Hello, I was trying to backup some data from a Ubuntu 12.04 linux installation when all of a sudden the external hard drive I was using (My Passport 300Gb) changed to read only.I have spent about 2 hours trying to set the permission back to read write without success.For example I have tried the following command sudo chmod 755 "/media/My Passport" and sudo chmod 777 "/media/My Passport" the message given both times was chmod: changing permissions of `/media/My Passport': Read-only file system I'd also like to mention that I do not recommend Ubuntu 12.04 to anyone as it has far too many bugs to be usable.Linux Mint is much better for example.
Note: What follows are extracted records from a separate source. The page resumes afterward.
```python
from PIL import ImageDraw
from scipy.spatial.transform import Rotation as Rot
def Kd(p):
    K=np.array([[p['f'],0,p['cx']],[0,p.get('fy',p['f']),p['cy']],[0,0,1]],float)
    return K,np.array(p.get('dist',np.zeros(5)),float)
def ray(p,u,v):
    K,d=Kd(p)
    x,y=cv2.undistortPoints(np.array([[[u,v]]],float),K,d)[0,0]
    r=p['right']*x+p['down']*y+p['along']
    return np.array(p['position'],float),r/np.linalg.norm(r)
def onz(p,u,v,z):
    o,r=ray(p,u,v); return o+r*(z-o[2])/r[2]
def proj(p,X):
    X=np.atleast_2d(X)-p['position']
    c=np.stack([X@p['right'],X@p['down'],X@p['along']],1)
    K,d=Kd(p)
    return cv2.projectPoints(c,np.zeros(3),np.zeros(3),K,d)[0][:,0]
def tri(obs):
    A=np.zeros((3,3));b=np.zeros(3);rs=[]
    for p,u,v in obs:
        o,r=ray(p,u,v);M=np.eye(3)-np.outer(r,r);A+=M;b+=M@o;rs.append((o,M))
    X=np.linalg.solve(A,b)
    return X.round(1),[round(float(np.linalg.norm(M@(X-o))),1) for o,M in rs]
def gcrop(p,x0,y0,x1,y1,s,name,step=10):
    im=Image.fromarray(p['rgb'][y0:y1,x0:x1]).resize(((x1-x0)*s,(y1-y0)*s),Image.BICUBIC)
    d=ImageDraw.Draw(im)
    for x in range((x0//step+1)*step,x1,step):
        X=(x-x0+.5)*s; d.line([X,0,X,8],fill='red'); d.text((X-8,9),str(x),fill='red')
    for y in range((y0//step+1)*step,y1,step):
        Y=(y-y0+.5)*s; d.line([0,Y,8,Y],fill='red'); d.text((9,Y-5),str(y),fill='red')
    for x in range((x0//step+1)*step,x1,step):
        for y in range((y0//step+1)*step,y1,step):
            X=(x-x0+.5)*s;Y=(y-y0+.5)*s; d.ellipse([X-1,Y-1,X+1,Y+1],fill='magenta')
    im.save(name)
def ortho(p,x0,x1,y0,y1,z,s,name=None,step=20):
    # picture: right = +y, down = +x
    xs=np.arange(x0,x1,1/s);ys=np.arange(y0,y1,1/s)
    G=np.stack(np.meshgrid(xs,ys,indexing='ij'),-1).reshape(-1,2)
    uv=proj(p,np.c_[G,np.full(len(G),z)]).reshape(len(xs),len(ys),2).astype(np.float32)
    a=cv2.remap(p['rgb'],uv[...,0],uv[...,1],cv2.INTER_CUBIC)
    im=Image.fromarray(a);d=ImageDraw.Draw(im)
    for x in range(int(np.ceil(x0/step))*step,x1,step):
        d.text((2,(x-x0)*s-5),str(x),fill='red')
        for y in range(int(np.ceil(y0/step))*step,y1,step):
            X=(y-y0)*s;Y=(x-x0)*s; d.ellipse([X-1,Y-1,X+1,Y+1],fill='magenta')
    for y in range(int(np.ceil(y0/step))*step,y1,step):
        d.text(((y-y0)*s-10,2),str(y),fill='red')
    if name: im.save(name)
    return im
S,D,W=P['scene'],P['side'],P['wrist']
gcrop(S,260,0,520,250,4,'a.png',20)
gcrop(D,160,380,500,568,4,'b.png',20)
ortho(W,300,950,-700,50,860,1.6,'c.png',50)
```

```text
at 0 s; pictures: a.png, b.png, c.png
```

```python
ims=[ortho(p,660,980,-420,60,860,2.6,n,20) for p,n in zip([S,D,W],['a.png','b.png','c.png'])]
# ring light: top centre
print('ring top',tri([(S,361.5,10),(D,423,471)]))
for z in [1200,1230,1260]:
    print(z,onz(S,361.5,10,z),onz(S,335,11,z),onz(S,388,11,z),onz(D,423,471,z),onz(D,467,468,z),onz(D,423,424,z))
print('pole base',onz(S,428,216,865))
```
I hope someone can help me to get my external drive back to read write mode. regards Peter

On 18/08/12 15:54, Peter Wolf wrote:
Hello, I was trying to backup some data from a Ubuntu 12.04 linux installation when all of a sudden the external hard drive I was using (My Passport 300Gb) changed to read only.I have spent about 2 hours trying to set the permission back to read write without success.For example I have tried the following command
sudo chmod 755 "/media/My Passport"
and
sudo chmod 777 "/media/My Passport"
the message given both times was
chmod: changing permissions of `/media/My Passport': Read-only file system
I'd also like to mention that I do not recommend Ubuntu 12.04 to anyone as it has far too many bugs to be usable.Linux Mint is much better for example.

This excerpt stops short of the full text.